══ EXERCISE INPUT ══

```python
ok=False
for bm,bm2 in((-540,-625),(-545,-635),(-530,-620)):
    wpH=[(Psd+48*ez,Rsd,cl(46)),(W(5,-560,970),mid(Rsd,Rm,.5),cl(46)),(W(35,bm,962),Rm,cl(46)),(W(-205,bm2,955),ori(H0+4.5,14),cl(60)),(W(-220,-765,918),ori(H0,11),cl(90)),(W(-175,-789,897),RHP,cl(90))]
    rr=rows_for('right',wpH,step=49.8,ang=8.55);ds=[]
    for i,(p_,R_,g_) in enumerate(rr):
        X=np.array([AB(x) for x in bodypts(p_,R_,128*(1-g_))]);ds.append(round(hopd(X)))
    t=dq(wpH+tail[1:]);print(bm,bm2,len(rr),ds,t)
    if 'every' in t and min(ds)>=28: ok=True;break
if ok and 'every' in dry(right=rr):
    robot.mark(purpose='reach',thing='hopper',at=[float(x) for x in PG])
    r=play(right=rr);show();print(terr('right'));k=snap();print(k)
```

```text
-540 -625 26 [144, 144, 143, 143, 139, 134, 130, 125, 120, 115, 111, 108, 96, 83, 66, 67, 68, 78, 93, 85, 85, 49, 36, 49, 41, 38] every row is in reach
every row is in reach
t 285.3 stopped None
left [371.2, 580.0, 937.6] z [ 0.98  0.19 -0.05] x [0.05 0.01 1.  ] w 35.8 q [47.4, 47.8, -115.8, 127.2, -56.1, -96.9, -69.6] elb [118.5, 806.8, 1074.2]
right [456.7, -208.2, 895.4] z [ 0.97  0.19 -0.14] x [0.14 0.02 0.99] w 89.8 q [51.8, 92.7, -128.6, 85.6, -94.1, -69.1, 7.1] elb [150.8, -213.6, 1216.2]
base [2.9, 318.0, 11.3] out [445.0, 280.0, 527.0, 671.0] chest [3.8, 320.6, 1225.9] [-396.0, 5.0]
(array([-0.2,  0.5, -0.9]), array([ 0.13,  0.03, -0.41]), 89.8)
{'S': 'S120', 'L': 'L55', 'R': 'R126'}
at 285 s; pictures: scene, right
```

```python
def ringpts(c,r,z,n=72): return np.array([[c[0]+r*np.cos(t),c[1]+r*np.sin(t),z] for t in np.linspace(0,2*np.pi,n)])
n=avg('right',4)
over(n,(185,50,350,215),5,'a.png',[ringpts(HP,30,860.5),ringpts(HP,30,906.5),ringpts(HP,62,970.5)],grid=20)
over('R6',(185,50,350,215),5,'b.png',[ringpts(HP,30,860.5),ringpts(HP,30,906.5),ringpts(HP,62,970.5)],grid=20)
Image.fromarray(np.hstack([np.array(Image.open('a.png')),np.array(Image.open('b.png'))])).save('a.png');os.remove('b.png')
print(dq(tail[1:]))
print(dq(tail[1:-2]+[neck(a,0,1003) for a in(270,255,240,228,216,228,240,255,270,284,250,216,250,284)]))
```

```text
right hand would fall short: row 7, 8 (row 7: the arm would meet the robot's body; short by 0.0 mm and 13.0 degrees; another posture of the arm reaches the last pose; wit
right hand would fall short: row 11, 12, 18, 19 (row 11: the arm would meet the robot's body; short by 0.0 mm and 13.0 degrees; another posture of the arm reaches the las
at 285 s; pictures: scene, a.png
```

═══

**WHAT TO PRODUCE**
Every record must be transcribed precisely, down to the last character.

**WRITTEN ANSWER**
```python
ok=False
for bm,bm2 in((-540,-625),(-545,-635),(-530,-620)):
    wpH=[(Psd+48*ez,Rsd,cl(46)),(W(5,-560,970),mid(Rsd,Rm,.5),cl(46)),(W(35,bm,962),Rm,cl(46)),(W(-205,bm2,955),ori(H0+4.5,14),cl(60)),(W(-220,-765,918),ori(H0,11),cl(90)),(W(-175,-789,897),RHP,cl(90))]
    rr=rows_for('right',wpH,step=49.8,ang=8.55);ds=[]
    for i,(p_,R_,g_) in enumerate(rr):
        X=np.array([AB(x) for x in bodypts(p_,R_,128*(1-g_))]);ds.append(round(hopd(X)))
    t=dq(wpH+tail[1:]);print(bm,bm2,len(rr),ds,t)
    if 'every' in t and min(ds)>=28: ok=True;break
if ok and 'every' in dry(right=rr):
    robot.mark(purpose='reach',thing='hopper',at=[float(x) for x in PG])
    r=play(right=rr);show();print(terr('right'));k=snap();print(k)
```

```text
-540 -625 26 [144, 144, 143, 143, 139, 134, 130, 125, 120, 115, 111, 108, 96, 83, 66, 67, 68, 78, 93, 85, 85, 49, 36, 49, 41, 38] every row is in reach
every row is in reach
t 285.3 stopped None
left [371.2, 580.0, 937.6] z [ 0.98  0.19 -0.05] x [0.05 0.01 1.  ] w 35.8 q [47.4, 47.8, -115.8, 127.2, -56.1, -96.9, -69.6] elb [118.5, 806.8, 1074.2]
right [456.7, -208.2, 895.4] z [ 0.97  0.19 -0.14] x [0.14 0.02 0.99] w 89.8 q [51.8, 92.7, -128.6, 85.6, -94.1, -69.1, 7.1] elb [150.8, -213.6, 1216.2]
base [2.9, 318.0, 11.3] out [445.0, 280.0, 527.0, 671.0] chest [3.8, 320.6, 1225.9] [-396.0, 5.0]
(array([-0.2,  0.5, -0.9]), array([ 0.13,  0.03, -0.41]), 89.8)
{'S': 'S120', 'L': 'L55', 'R': 'R126'}
at 285 s; pictures: scene, right
```

```python
def ringpts(c,r,z,n=72): return np.array([[c[0]+r*np.cos(t),c[1]+r*np.sin(t),z] for t in np.linspace(0,2*np.pi,n)])
n=avg('right',4)
over(n,(185,50,350,215),5,'a.png',[ringpts(HP,30,860.5),ringpts(HP,30,906.5),ringpts(HP,62,970.5)],grid=20)
over('R6',(185,50,350,215),5,'b.png',[ringpts(HP,30,860.5),ringpts(HP,30,906.5),ringpts(HP,62,970.5)],grid=20)
Image.fromarray(np.hstack([np.array(Image.open('a.png')),np.array(Image.open('b.png'))])).save('a.png');os.remove('b.png')
print(dq(tail[1:]))
print(dq(tail[1:-2]+[neck(a,0,1003) for a in(270,255,240,228,216,228,240,255,270,284,250,216,250,284)]))
```

```text
right hand would fall short: row 7, 8 (row 7: the arm would meet the robot's body; short by 0.0 mm and 13.0 degrees; another posture of the arm reaches the last pose; wit
right hand would fall short: row 11, 12, 18, 19 (row 11: the arm would meet the robot's body; short by 0.0 mm and 13.0 degrees; another posture of the arm reaches the las
at 285 s; pictures: scene, a.png
```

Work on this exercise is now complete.